It's no secret that corporations ban guns in their executive offices and boardrooms. Companies don't have to be told the risks of an enraged shooter or accident to their CEO and corporate staff. Even the NRA bans visitors with guns at its headquarters despite being in a "conceal and carry" state and having a firing range on site, according to published reports. "They might be worried about deranged antis trying to kill them," or lack the proper "insurance," say NRA defenders online, citing the same reasons the organizations they blast for "gun free zones" use. Who can say hypocrite?
And there is more hypocrisy. The same corporations that protect their highest paid staff often don't protect employees and customers from the same risks. Starbucks, for example refuses to ban guns from its coffee shops, saying it is deferring to "local laws,"--the same "local laws" most corporations, including the NRA, override in banning weapons in their headquarters. Nor does Starbucks even post signs warning customers they are entering an armed zone with in which lethal weapon are welcomed.

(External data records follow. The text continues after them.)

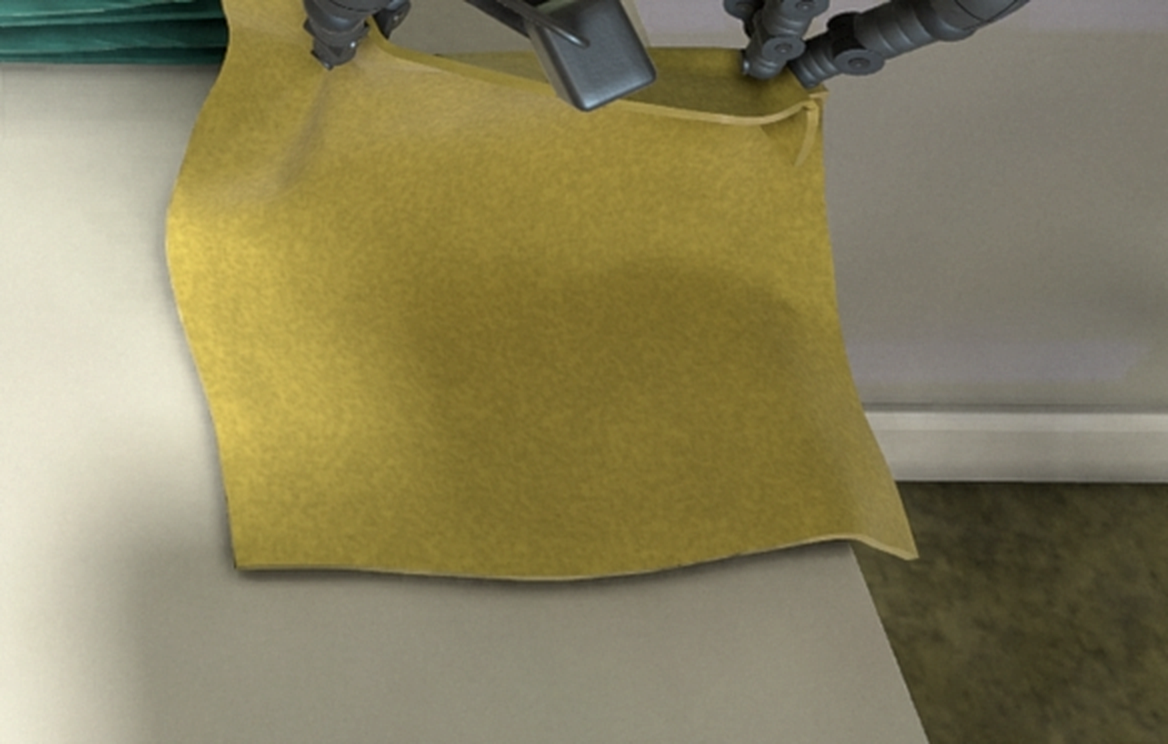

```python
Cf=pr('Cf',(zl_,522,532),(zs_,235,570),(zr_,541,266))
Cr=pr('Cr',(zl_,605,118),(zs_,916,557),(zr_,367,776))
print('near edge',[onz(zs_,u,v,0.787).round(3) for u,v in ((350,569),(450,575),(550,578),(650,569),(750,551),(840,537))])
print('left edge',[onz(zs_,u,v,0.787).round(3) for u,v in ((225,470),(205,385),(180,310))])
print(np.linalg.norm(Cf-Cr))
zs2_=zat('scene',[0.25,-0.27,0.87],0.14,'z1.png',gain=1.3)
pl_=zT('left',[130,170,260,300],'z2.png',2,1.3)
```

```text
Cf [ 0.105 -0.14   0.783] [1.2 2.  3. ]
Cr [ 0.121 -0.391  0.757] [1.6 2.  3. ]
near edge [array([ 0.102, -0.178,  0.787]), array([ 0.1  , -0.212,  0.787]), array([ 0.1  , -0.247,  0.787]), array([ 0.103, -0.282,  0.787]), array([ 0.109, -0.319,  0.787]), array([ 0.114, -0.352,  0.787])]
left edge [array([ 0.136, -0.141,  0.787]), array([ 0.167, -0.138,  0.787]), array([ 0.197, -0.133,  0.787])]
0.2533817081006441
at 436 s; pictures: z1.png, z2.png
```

It is easy to see why Starbucks won't stand up to gun rights bullies and tries to please both sides of the street. When ConocoPhillips, an Oklahoma employer with 3,000 workers, blocked the NRA's bring-your-gun-to-work efforts in 2005, Wayne LaPierre, NRA executive vice president, went ballistic. "ConocoPhillips went to federal court to attack your freedom," he thundered. "We're going to make ConocoPhillips the example of what happens when a corporation takes away your Second Amendment rights. If you are a corporation that's anti-gun, anti-gun owner, or anti-Second Amendment, we will spare no effort or expense to work against you, to protect the rights of your law-abiding employees."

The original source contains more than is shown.